Justice Amy Coney Barrett listens as President Donald Trump addresses a joint session of Congress at the Capitol in Washington, Tuesday, March 4, 2025 (Win McNamee/Pool Photo via AP).
The U.S. Supreme Court on Monday vacated a lower court’s temporary restraining orders which had prohibited the Trump administration from deporting Venezuelan migrants through its unprecedented invocation of the Alien Enemies Act of 1798.
While all nine justices agreed that any individual detained under the wartime authority must be afforded notice and due process of law — a clear setback for Trump’s plan to fast-track removals — the most surprising vote was cast by Justice Amy Coney Barrett, who once again threw her lot in with the court’s liberal bloc by joining parts of Justice Sonia Sotomayor’s dissent. It is not the first time the Trump-appointed justice had spurned the court’s conservative block — a point that was not lost on the MAGA faithful who cheered her nomination years ago.

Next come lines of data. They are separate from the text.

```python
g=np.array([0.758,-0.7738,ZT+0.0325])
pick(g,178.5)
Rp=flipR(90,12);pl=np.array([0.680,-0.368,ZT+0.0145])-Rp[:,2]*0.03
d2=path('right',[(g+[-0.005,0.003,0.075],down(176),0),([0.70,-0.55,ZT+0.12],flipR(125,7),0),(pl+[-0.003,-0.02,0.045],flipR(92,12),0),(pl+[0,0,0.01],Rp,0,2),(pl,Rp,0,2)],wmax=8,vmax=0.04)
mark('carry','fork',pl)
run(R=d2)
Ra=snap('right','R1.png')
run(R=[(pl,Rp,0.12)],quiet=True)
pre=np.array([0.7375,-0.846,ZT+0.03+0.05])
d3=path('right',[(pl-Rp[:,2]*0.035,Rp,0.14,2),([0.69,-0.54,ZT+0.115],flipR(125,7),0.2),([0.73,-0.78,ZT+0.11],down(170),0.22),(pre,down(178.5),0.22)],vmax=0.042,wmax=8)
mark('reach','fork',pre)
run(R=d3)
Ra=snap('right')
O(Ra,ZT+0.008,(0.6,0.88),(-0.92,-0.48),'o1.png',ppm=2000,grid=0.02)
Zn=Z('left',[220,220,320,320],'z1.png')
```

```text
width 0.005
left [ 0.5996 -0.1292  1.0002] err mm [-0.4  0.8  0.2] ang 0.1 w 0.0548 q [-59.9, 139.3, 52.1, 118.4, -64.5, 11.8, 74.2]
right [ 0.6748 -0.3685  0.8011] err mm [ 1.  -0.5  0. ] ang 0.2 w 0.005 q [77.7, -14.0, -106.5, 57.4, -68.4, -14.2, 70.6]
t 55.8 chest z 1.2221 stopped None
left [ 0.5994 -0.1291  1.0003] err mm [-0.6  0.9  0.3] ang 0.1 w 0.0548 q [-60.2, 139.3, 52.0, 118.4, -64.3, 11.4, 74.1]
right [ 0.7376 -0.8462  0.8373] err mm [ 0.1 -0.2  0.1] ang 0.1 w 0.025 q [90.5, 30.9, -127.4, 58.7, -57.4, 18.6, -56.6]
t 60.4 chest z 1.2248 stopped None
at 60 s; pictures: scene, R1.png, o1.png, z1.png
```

In the 5-4 decision on the emergency application, the court ruled on procedural grounds. The majority held that the five Venezuelan plaintiffs should have brought their case as individual habeas corpus petitions in Texas, where they are being held, not Washington, D.C., where they originally filed the class action suit under the Administrative Procedures Act (APA). Habeas petitions involve detainees challenging the legality of their custody and typically seeking to be released.
In a scathing dissent, Sotomayor excoriated the Trump administration for failing to comply with court orders and ignoring its “obligations to the rule of law” and harangued the majority for even intervening in the case at all, saying the decision was “as inexplicable as it is dangerous.” But Barrett shrewdly avoided joining the more harshly-worded portions of Sotomayor’s dissent, only joining the most senior liberal justice in parts II and III-B.
Part II briefly reiterates that all migrants are entitled to due process prior to removal under the AEA, largely agreeing with the majority on the constitutional issue.
In part III-B, Sotomayor asserts the majority’s conclusion that challenges to removals under the AEA must be filed as habeas petitions is “dubious.” She emphasizes that habeas corpus is “at its core, an avenue for a person in custody to ‘attack … the legality of the custody’ and ‘to secure release from illegal custody.”” However, the plaintiffs in this case did not challenge their detention, they only sought “to protect themselves from summary deportation.”
Sotomayor goes on to argue that the court jumped the gun by barring the defendants from brining suit under the APA without allowing both sides to more fully develop their arguments.
“Against that backdrop, there is every reason to question the majority’s hurried conclusion that habeas relief supplies the exclusive means to challenge removal under the Alien Enemies Act. At the very least, the question is a thorny one, and this emergency application was not the place to resolve it. Nor was it the Court’s last chance to weigh in,” Sotomayor wrote in III-B. “In its rush to decide the issue now, the Court halts the lower court’s work and forces us to decide the matter after mere days of deliberation and without adequate time to weigh the parties’ arguments or the full record of the District Court’s proceedings.”
Notably, Barrett chose not to join Sotomayor’s biting conclusion, in which she states that the Trump administration’s actions in the litigation “poses an extraordinary threat to the rule of law” and denounces the majority for rewarding such behavior.
Despite remaining largely removed from the more contentious portions of the case, Barrett’s vote left Trump supporters fuming.
For example, Sen. Mike Lee, R-Utah, responded to a post on X, formerly Twitter, about Barrett siding with the court’s three liberals, writing, “This is disappointing.” Elon Musk then responded to Lee, writing, “Suicidal empathy is a civilizational risk.”
The online MAGA personality “Catturd,” who has more than 3.5 million followers on X, posted the following:
“There’s nobody I have less respect for in the entire country besides Dr. Fauci than Amy Commie Barrett – Trump appointed her and gave her her dream job and complimented her and praised her – and she’s been an ungrateful, backstabbing POS since day one. She got a million dollar Liberal book deal within weeks and her whole goal in Life is to be praised by The New York Times. Weak, coward, sellout, fraud. She’s everything that’s wrong with this country. She’s an Absolute disgusting fraud.”
It is not the first time conservatives and MAGA faithfuls have expressed frustration with Barrett for failing to fall in line with Trump. Last month she sparked outrage when she and Chief Justice John Roberts sided with the three liberals in refusing the Trump administration’s request to halt a federal judge’s order requiring the government to pay out nearly $2 billion in foreign aid.